Garde à vue pour une enseignante : le gouvernement attente-t-il à la liberté d’expression ?

Une enseignante « gilet jaune », militante syndicale, placée en garde à vue pour « injure publique envers le président de la République » : elle avait exhibé, pendant une manifestation, une pancarte avec l’inscription « Castaner, le Goebbels de Macron. Médias collabos ». D’aucuns ont fait le rapprochement avec la loi Blanquer sur l’école de la confiance : « Son article 1, qui exige de nous un devoir d’exemplarité dans et en dehors de l’école, c’est la mise au pas des personnels », a déclaré un syndicat.

Comparer notre ministre de l’Intérieur au ministre de l’Éducation du peuple et de la Propagande du Reich est, pour le moins, excessif. Laisser entendre, par déduction, qu’Emmanuel Macron serait un nouvel Hitler ou que Jean-Michel Blanquer voudrait museler les professeurs ne tient pas la route, quoi qu’on pense de leur politique. Mais l’accusation d’« injure publique », non plus. Qui a vu ou fréquenté des manifestations sait que les slogans ou les pancartes ne font pas dans la nuance et que l’hyperbole participe de leur folklore.

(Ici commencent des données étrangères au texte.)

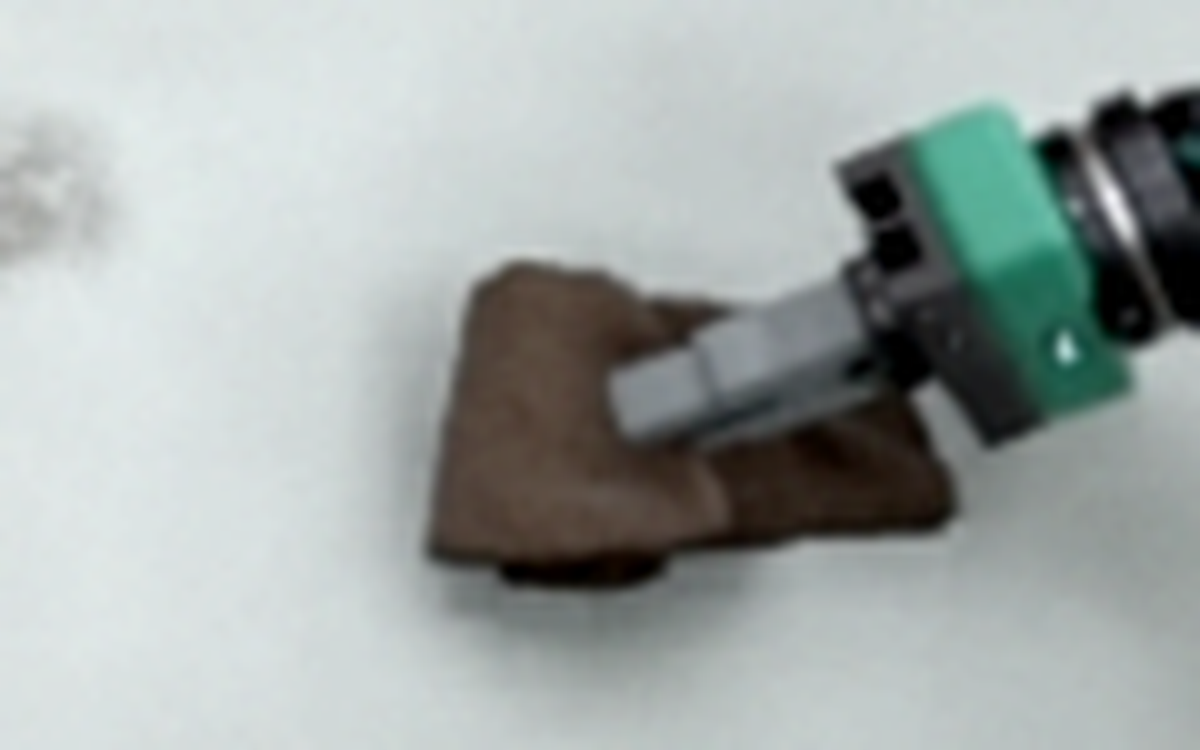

Sans doute certains policiers ont-ils montré trop de zèle. Plus grave, peut-être ont-ils obéi à des consignes de sévérité données par leur hiérarchie. De là, une comparaison avec le régime nazi ! Tout au plus ces pratiques sont-elles le résultat de choix stratégiques hasardeux de Christophe Castaner. Quand l’enseignante appréhendée scande, le poing levé, « Prisonnier politique ! », on a envie de lui demander si elle s’est informée sur les goulags. Il est, de même, abusif et contre-productif d’accuser Jean-Michel Blanquer de vouloir, par l’article 1 de son projet de loi, réduire la liberté d’expression des professeurs.

Cet article précise que « dans le respect de la loi n° 83-634 du 13 juillet 1983 portant droits et obligations des fonctionnaires » – où il est inscrit que « la liberté d’opinion est garantie aux fonctionnaires » –, « par leur engagement et leur exemplarité, les personnels de la communauté éducative contribuent à l’établissement du lien de confiance qui doit unir les élèves et leur famille au service public de l’éducation ». Ce lien implique « le respect mutuel entre les membres de la communauté éducative, notamment le respect des élèves et de leur famille à l’égard de l’institution scolaire et de l’ensemble de ses personnels ».

Rien de nouveau, donc, et l’on ne va pas se plaindre de l’objectif de rétablir la confiance entre les diverses parties de la communauté éducative, ni du devoir d’exemplarité des professeurs. Ce qui ne les empêche pas, en tant que citoyens, d’exprimer leur opinion sur leur hiérarchie ou l’institution scolaire, en dehors de leur service. Croit-on qu’un cadre du privé pourrait longtemps dénigrer son patron ou son entreprise sur son lieu de travail ?

Ce qui, dans l’enseignement, attente aux libertés, ce n’est pas un ministre, dont les réformes sont contestables et qui, en l’occurrence, n’est pas le pire. C’est un système de gestion où les individualités sont broyées, où les professeurs sont des numéros, leurs qualifications et compétences rarement prises en compte. C’est une idéologie qui impose, même à un ministre s’il prétend s’y opposer, ses dogmes pédagogiques. C’est aussi, bien que la grande majorité des professeurs respectent leur devoir de réserve et de neutralité, une confusion possible entre la transmission de savoirs universels et la transmission de convictions personnelles relatives.

Plus généralement, le danger pour la liberté d’opinion et d’expression, c’est la domination de la pensée unique, qui devient la norme hors de laquelle il n’est point de salut. Pire encore, c’est lorsque les élites dirigeantes sont persuadées que cette pensée est l’expression d’une vérité absolue avec laquelle on ne peut transiger.